Esteban me lo contó mientras caminábamos por las calles aledañas al Zócalo, viendo precisamente los edificios y las escenas que aparecen en las fotos que cuelgas, letrinas incluidas. Y hoy le he echado un ojo a todo: al texto sobre el turismo académico-sexual en Colombia, a la reacción de César en el blog de Gargarella, a la columna de Daniel en Semana.

Me gustan las personas liberadas de la political correctness pero la verdad, lo que tus escritos sobre Colombia y México me provocan es bastante lástima y algo de vergüencilla ajena... Soy española como tú, llevo ocho años viviendo en el DF, y tus comentarios de españolito va-de-guays me resultan tristemente familiares. ¿Incurriría yo en el mismo tipo de análisis superficial y racistoide si decidiera expresar mis impresiones sobre los lugares que visito como académica por unos breves días? Con toda seguridad. La diferencia es que un residuo de sentido común y de digna cautela, adquiridas con esto del haber "salido afuera" un poco, frenarían cualquier impulso de publicarlo en un blog.

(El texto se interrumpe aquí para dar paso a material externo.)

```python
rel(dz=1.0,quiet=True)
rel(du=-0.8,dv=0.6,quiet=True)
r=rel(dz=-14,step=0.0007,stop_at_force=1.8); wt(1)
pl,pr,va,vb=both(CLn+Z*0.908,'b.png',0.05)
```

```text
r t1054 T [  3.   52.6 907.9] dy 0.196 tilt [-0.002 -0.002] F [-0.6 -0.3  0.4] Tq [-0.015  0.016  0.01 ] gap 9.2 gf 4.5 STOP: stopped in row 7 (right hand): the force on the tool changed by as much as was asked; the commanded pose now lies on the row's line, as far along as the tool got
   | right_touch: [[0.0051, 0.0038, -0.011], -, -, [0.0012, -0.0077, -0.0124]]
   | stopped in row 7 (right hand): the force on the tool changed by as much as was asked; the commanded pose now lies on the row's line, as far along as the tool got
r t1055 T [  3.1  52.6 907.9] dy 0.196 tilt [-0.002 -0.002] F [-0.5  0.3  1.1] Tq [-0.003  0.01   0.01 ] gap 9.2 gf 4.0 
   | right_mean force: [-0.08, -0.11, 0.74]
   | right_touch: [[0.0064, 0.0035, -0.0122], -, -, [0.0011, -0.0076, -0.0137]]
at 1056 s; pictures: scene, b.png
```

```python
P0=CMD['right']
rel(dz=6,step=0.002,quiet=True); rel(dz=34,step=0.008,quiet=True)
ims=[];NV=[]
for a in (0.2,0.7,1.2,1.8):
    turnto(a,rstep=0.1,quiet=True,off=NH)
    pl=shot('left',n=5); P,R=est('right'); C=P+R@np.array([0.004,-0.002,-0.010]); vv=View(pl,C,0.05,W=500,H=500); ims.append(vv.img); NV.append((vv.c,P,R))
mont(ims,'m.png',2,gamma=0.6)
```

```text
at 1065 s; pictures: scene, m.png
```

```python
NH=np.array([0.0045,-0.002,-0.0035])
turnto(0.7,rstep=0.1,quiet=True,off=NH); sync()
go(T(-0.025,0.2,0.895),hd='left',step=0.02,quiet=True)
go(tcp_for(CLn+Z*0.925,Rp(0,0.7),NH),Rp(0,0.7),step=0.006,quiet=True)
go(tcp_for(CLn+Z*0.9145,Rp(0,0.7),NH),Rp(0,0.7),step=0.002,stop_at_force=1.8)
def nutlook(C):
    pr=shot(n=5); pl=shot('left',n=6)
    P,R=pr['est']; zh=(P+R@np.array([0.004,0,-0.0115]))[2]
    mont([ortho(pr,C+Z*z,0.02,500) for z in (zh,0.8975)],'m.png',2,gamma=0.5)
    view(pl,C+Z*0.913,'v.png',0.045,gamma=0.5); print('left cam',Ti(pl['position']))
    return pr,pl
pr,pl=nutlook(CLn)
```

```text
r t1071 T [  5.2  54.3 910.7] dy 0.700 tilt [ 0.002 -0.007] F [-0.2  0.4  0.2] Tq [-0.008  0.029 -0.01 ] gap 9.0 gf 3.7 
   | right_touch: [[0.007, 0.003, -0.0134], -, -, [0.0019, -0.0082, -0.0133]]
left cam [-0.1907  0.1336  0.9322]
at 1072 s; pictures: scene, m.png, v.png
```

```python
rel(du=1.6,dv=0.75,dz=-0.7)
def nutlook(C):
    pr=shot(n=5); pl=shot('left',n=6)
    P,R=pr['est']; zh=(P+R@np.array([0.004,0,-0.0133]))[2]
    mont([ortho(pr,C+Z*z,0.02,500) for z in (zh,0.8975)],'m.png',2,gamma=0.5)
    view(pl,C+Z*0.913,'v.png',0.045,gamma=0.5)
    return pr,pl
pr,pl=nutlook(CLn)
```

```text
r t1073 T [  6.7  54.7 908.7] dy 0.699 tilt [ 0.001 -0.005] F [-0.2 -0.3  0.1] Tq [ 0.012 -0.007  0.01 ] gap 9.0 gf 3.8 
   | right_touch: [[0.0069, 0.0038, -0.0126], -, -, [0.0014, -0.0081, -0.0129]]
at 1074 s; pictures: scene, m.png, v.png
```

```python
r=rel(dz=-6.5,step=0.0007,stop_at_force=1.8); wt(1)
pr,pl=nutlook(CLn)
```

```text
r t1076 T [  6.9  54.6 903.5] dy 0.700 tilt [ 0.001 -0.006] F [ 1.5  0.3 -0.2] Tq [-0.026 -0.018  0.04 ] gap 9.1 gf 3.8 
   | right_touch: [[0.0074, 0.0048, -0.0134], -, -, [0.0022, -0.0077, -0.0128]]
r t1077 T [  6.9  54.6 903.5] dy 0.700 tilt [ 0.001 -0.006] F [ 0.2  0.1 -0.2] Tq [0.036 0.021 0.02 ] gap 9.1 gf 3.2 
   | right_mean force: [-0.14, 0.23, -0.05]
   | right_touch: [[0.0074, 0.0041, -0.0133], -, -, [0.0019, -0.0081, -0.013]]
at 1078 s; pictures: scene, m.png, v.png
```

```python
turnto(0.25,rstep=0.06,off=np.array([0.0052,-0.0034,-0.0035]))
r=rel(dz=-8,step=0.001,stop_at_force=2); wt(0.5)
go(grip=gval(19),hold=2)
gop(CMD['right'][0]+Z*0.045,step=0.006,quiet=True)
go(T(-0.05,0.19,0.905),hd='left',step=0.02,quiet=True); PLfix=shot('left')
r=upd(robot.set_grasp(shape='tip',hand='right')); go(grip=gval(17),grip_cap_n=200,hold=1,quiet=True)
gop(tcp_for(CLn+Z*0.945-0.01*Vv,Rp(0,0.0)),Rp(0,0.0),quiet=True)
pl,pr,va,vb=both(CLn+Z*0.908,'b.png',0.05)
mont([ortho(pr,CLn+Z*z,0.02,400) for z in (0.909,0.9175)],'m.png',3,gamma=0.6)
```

Veo que no te has animado a contarnos nada de Puebla. La parte académica me la imagino, pues yo también he sido invitada a dar clases en una de las maestrías que se hacen los fines de semana en esa ciudad, quizá la misma en la que has participado tú. Espero que hayas podido soportarlo, gracias a tu frescura habitual y el callo que a uno le da el haber pasado por tantas experiencias semejantes en los viajes a las Américas... En cuanto a las mujeres, me imagino que te parecerán mejor las colombianas. A los españolitos estas chicas bajitas, de rasgos toscos, ridículamente maquilladas, sin cintura, con poco culo, y a veces peludas, no os suelen gustar mucho...

Feliz regreso a León. Tus muchas responsabilidades docentes te esperan.